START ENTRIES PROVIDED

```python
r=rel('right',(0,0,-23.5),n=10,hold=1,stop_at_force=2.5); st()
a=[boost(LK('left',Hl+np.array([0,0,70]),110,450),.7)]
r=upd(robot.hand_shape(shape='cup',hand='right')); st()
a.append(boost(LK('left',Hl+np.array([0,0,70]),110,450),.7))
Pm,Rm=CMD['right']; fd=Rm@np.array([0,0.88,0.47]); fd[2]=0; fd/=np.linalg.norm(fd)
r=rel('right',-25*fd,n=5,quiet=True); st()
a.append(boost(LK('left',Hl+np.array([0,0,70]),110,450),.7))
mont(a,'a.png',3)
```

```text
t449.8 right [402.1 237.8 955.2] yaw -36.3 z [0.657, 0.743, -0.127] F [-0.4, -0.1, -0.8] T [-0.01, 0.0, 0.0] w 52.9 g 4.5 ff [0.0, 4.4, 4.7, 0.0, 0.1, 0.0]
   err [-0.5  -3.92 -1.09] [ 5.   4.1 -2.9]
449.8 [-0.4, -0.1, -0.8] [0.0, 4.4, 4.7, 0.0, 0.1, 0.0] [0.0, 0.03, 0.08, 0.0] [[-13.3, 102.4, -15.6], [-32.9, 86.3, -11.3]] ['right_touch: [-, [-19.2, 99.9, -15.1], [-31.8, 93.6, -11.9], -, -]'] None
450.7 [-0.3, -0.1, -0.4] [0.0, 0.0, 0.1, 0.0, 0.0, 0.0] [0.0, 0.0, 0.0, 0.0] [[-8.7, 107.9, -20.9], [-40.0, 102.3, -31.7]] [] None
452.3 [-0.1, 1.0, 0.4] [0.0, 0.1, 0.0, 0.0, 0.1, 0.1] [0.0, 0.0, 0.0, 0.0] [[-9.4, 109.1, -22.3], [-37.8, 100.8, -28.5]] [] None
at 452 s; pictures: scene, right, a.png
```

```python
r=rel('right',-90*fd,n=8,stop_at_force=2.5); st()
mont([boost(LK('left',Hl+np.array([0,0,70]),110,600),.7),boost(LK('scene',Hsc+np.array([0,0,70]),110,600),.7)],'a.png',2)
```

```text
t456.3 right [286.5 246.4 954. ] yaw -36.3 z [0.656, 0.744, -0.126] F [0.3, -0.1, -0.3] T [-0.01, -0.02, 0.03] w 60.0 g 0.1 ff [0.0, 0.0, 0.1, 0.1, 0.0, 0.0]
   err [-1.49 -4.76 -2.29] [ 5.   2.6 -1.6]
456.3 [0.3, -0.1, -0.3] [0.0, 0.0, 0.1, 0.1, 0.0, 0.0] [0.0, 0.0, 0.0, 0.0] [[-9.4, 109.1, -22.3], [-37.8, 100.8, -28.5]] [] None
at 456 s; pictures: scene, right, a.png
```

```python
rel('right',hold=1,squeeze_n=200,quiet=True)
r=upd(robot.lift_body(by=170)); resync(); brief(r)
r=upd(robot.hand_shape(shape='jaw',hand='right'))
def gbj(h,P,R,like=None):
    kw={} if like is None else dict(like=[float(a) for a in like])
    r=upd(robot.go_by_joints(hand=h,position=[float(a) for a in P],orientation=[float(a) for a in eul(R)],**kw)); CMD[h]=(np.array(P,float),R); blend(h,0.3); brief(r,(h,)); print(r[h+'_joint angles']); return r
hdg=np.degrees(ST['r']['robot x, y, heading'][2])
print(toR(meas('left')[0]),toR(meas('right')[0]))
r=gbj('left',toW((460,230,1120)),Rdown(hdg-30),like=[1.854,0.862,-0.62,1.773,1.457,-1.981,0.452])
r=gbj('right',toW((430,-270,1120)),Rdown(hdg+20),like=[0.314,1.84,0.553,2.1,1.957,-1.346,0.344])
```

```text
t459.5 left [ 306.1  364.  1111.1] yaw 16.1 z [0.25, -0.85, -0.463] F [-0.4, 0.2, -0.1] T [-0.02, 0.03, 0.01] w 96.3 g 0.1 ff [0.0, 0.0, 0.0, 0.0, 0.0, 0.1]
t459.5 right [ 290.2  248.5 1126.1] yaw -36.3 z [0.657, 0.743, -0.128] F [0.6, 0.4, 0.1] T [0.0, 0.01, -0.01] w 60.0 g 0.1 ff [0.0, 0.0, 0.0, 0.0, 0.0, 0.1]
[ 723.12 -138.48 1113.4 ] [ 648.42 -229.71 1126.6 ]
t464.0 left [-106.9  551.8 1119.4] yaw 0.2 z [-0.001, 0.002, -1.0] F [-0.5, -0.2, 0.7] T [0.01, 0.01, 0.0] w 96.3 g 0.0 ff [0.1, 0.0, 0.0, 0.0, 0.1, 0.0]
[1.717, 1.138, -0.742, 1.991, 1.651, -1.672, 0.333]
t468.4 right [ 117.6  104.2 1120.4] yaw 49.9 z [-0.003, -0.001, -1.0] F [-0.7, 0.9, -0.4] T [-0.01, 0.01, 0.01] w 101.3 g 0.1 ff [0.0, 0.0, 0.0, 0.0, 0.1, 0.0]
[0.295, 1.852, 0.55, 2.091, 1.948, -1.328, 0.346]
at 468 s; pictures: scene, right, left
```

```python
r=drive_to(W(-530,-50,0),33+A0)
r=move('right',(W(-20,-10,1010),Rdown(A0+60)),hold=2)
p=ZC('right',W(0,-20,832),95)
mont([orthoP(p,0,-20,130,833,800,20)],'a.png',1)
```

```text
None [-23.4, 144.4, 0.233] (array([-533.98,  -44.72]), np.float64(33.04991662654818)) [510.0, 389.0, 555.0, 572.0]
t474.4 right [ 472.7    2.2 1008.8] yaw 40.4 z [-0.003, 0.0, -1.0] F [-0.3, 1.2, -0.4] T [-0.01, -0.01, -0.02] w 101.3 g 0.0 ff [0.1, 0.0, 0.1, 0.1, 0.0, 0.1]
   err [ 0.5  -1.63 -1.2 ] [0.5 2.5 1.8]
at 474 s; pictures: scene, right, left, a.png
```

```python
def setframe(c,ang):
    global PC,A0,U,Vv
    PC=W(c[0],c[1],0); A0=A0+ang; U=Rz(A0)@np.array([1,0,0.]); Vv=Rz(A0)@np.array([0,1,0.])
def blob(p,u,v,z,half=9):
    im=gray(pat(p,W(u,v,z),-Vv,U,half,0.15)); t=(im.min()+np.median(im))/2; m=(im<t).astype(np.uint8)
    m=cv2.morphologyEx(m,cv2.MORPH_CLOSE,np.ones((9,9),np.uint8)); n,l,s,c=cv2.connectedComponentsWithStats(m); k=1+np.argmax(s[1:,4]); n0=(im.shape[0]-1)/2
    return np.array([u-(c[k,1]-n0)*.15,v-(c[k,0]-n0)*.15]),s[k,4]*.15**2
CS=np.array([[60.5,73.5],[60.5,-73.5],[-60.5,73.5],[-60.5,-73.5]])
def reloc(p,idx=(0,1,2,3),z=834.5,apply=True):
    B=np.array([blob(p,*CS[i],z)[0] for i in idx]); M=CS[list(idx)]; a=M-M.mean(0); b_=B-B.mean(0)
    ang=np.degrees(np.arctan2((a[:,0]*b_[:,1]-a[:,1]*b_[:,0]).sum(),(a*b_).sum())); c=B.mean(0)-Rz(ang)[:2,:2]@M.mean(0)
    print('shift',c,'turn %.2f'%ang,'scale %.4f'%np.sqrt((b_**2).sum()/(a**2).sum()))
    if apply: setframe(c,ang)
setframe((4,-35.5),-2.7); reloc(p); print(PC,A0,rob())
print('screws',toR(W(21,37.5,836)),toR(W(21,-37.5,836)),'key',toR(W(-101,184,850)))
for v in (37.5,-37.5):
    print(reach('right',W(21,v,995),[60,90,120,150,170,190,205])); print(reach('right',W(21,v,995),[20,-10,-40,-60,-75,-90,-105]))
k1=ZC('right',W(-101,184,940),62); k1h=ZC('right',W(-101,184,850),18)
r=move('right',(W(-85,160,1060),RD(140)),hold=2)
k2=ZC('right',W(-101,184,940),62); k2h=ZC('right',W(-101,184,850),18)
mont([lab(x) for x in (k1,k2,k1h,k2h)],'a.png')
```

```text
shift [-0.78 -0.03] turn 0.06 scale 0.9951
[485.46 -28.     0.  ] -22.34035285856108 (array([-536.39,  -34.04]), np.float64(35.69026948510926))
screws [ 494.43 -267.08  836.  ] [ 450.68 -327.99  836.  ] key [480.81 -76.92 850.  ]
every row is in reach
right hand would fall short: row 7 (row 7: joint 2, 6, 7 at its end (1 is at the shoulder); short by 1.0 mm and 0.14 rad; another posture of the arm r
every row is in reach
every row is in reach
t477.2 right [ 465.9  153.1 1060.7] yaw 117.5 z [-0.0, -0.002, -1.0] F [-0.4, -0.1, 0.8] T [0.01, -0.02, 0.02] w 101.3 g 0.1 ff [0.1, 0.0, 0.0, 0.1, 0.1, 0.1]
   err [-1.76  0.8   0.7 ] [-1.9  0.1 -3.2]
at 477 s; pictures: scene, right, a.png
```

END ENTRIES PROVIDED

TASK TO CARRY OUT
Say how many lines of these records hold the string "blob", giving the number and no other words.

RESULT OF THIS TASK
2